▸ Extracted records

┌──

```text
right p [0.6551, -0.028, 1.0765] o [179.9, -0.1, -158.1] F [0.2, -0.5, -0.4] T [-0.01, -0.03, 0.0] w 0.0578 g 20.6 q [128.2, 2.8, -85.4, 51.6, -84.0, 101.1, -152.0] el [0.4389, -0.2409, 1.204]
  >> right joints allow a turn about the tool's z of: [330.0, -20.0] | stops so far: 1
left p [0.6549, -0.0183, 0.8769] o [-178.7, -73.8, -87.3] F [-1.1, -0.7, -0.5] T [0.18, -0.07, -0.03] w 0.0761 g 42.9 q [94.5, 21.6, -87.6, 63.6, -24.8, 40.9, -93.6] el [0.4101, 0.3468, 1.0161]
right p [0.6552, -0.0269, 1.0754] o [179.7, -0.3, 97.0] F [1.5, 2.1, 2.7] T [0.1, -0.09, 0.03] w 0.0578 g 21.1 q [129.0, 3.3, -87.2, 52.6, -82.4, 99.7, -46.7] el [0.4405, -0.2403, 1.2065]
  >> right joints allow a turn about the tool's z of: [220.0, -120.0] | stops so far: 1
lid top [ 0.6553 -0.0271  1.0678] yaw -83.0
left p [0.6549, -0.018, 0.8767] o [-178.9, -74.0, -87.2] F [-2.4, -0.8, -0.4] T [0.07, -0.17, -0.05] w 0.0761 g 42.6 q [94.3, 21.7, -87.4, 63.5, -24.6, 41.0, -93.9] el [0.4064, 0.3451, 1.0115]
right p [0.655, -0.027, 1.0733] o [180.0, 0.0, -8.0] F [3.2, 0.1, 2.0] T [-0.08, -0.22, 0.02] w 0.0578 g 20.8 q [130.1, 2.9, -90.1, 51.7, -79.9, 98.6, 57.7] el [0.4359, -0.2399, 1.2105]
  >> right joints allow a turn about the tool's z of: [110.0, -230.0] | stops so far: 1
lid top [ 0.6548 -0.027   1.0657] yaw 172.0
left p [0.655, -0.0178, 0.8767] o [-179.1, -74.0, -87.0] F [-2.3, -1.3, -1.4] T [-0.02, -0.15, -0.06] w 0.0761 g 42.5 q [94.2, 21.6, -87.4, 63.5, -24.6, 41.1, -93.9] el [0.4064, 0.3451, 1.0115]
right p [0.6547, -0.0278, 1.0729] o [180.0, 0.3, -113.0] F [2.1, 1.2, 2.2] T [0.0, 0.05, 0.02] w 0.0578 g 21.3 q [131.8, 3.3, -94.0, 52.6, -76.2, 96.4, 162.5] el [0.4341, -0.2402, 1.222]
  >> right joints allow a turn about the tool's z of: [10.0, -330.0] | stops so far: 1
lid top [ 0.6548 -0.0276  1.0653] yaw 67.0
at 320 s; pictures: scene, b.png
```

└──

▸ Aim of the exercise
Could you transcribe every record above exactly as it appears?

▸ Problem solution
```text
right p [0.6551, -0.028, 1.0765] o [179.9, -0.1, -158.1] F [0.2, -0.5, -0.4] T [-0.01, -0.03, 0.0] w 0.0578 g 20.6 q [128.2, 2.8, -85.4, 51.6, -84.0, 101.1, -152.0] el [0.4389, -0.2409, 1.204]
  >> right joints allow a turn about the tool's z of: [330.0, -20.0] | stops so far: 1
left p [0.6549, -0.0183, 0.8769] o [-178.7, -73.8, -87.3] F [-1.1, -0.7, -0.5] T [0.18, -0.07, -0.03] w 0.0761 g 42.9 q [94.5, 21.6, -87.6, 63.6, -24.8, 40.9, -93.6] el [0.4101, 0.3468, 1.0161]
right p [0.6552, -0.0269, 1.0754] o [179.7, -0.3, 97.0] F [1.5, 2.1, 2.7] T [0.1, -0.09, 0.03] w 0.0578 g 21.1 q [129.0, 3.3, -87.2, 52.6, -82.4, 99.7, -46.7] el [0.4405, -0.2403, 1.2065]
  >> right joints allow a turn about the tool's z of: [220.0, -120.0] | stops so far: 1
lid top [ 0.6553 -0.0271  1.0678] yaw -83.0
left p [0.6549, -0.018, 0.8767] o [-178.9, -74.0, -87.2] F [-2.4, -0.8, -0.4] T [0.07, -0.17, -0.05] w 0.0761 g 42.6 q [94.3, 21.7, -87.4, 63.5, -24.6, 41.0, -93.9] el [0.4064, 0.3451, 1.0115]
right p [0.655, -0.027, 1.0733] o [180.0, 0.0, -8.0] F [3.2, 0.1, 2.0] T [-0.08, -0.22, 0.02] w 0.0578 g 20.8 q [130.1, 2.9, -90.1, 51.7, -79.9, 98.6, 57.7] el [0.4359, -0.2399, 1.2105]
  >> right joints allow a turn about the tool's z of: [110.0, -230.0] | stops so far: 1
lid top [ 0.6548 -0.027   1.0657] yaw 172.0
left p [0.655, -0.0178, 0.8767] o [-179.1, -74.0, -87.0] F [-2.3, -1.3, -1.4] T [-0.02, -0.15, -0.06] w 0.0761 g 42.5 q [94.2, 21.6, -87.4, 63.5, -24.6, 41.1, -93.9] el [0.4064, 0.3451, 1.0115]
right p [0.6547, -0.0278, 1.0729] o [180.0, 0.3, -113.0] F [2.1, 1.2, 2.2] T [0.0, 0.05, 0.02] w 0.0578 g 21.3 q [131.8, 3.3, -94.0, 52.6, -76.2, 96.4, 162.5] el [0.4341, -0.2402, 1.222]
  >> right joints allow a turn about the tool's z of: [10.0, -330.0] | stops so far: 1
lid top [ 0.6548 -0.0276  1.0653] yaw 67.0
at 320 s; pictures: scene, b.png
```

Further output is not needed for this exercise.